The process of CBT passes through specific phases. During the first phase, the assessment, the therapist talks with the client and determines the intractability of the behavior, beliefs about weight, and sets goals for treatment. Medical risk is also assessed. The client's eating behaviors are discussed and clients may be given various psychological tests and inventories to clarify the best approach. It is unclear from the patient description what Judy's BMI is, or the specifics of her eating behaviors and exercise patterns. All of these are relevant in terms of designing a program of treatment.

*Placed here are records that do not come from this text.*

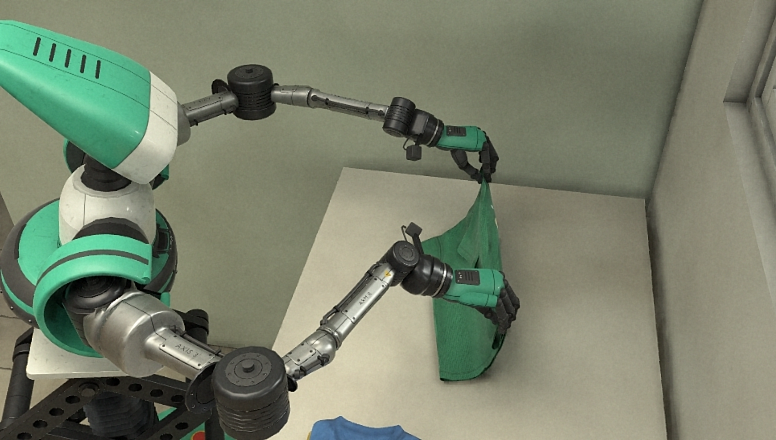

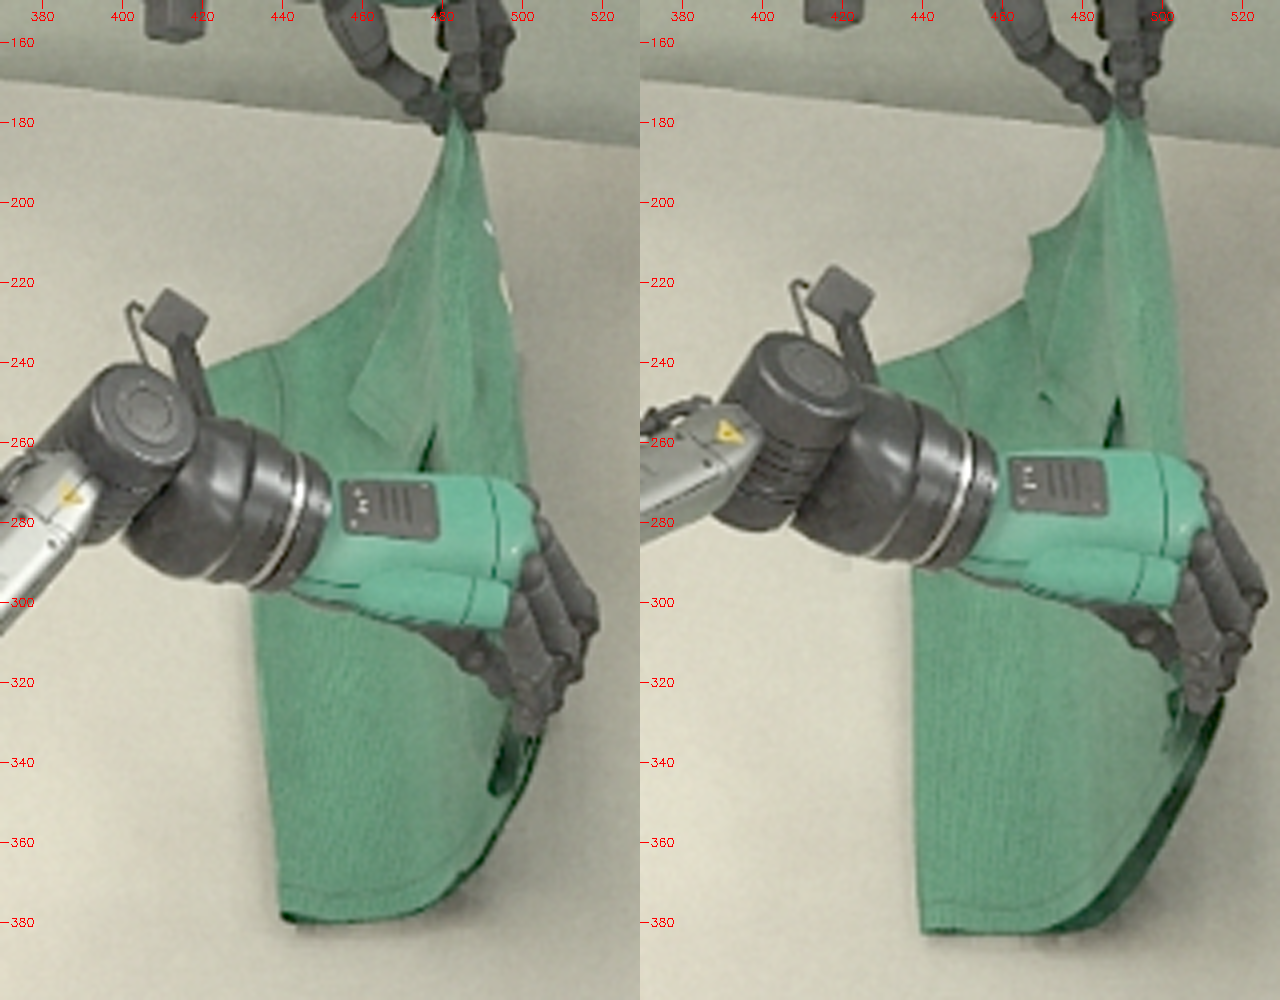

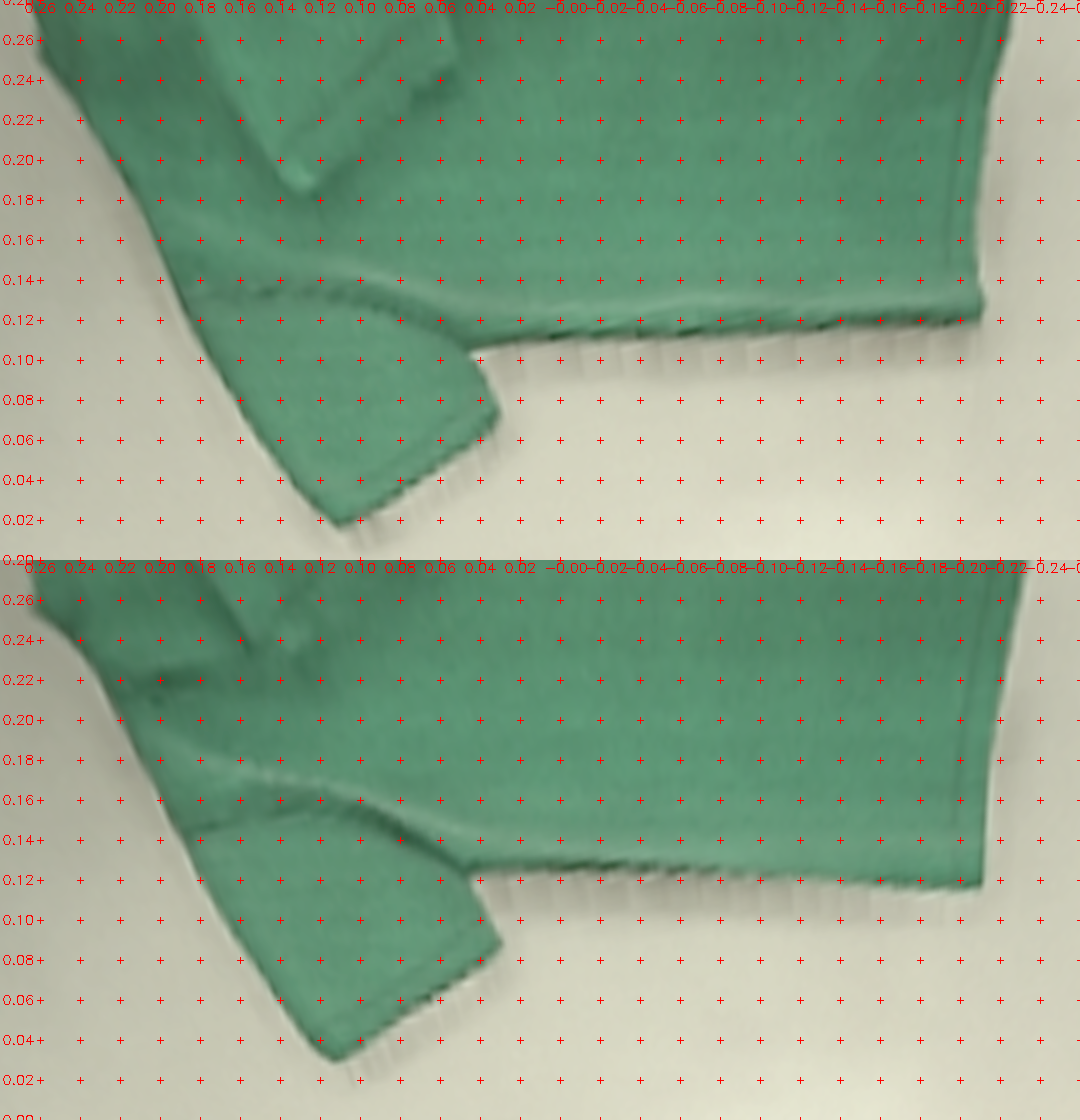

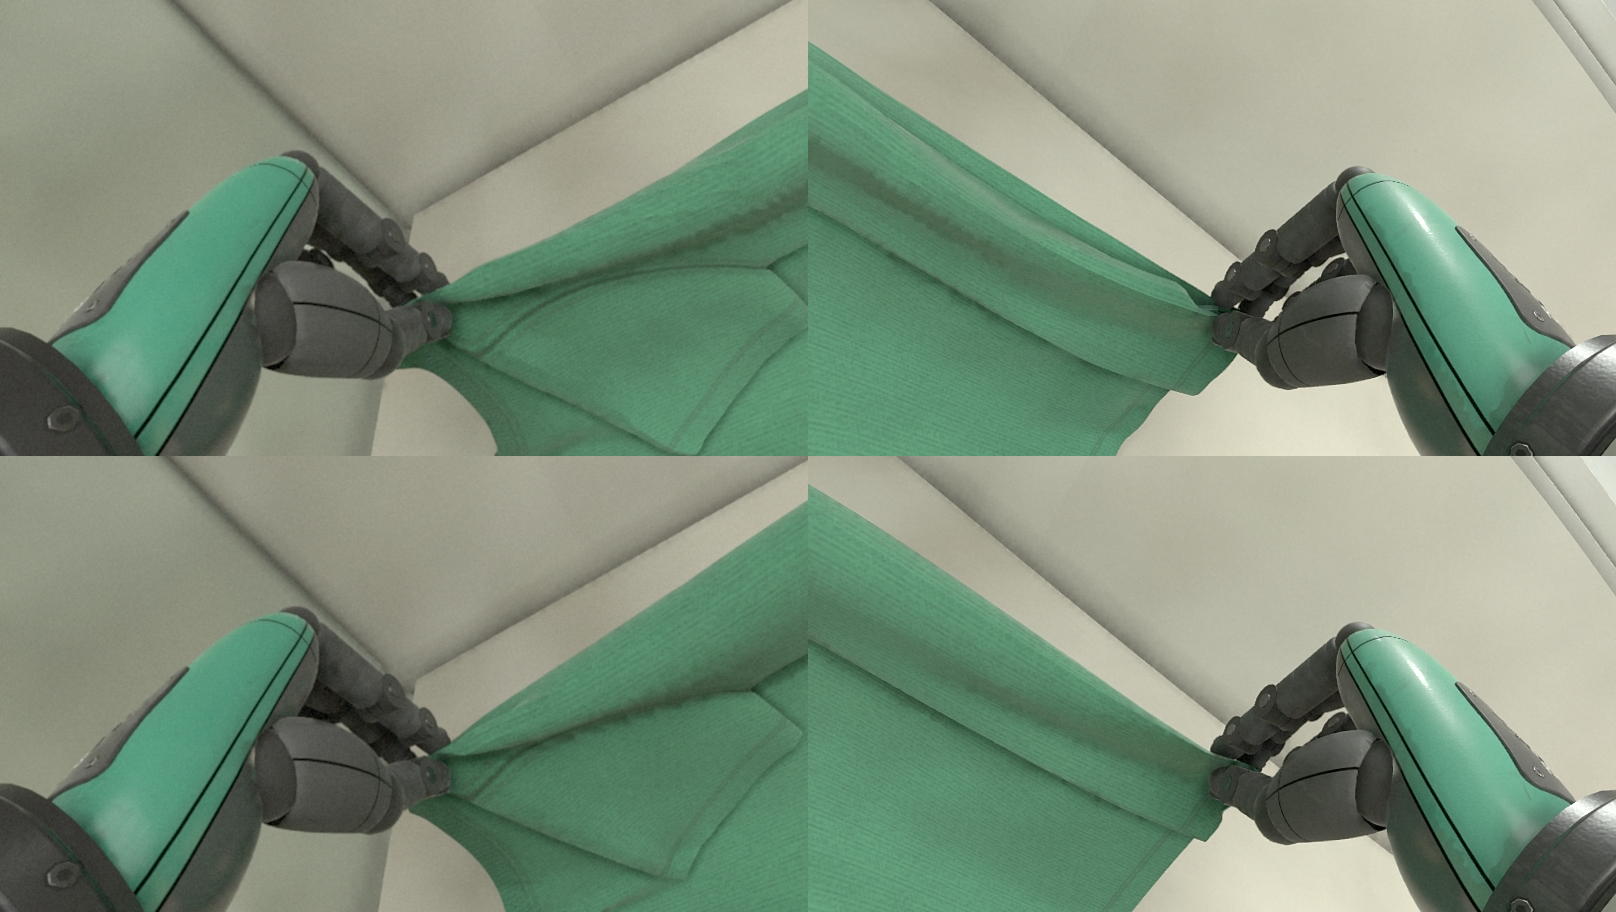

The assessment phase also entails eating disorder education: unlike many other approaches, the CBT approach conceptualizes the client as a rational entity, and strives to use education and a realistic perception of his or her body as an important component of the treatment process. "Psychoeducation helps clients understand what is happening, informs them about maintaining processes (e.g., the vicious cycle of restricting, binge eating, and purging), educates them about health risks, and can correct unhelpful myths (e.g., vomiting is effective in removing calories; many individuals with EDs are unaware that purging only removes 30-60% of calories, at most, because absorption begins within seconds of food ingestion)" (Fursland et al. 2012). Even for a young woman like Judy, CBT still views her as an important part of the treatment process. To help motivate the client, the client is asked to identify the behaviors that trouble her most. The therapist can then help the client understand how treatment will alleviate these problems. For example, many anorexics dislike their constant preoccupation with food. Helping clients understand that insufficient calorie intake to maintain life results in these obsessive thoughts is used as a motivation to encourage them to eat meals at regular intervals. Clients are also given self-monitoring tools to assess anxiety and fullness after meals, and chart their progress in these areas. Weighing clients is usually undertaken once a week and clients are discouraged from weighing themselves at home. Weight is monitored for reasons of health and also to encourage a realistic perception of the client's body.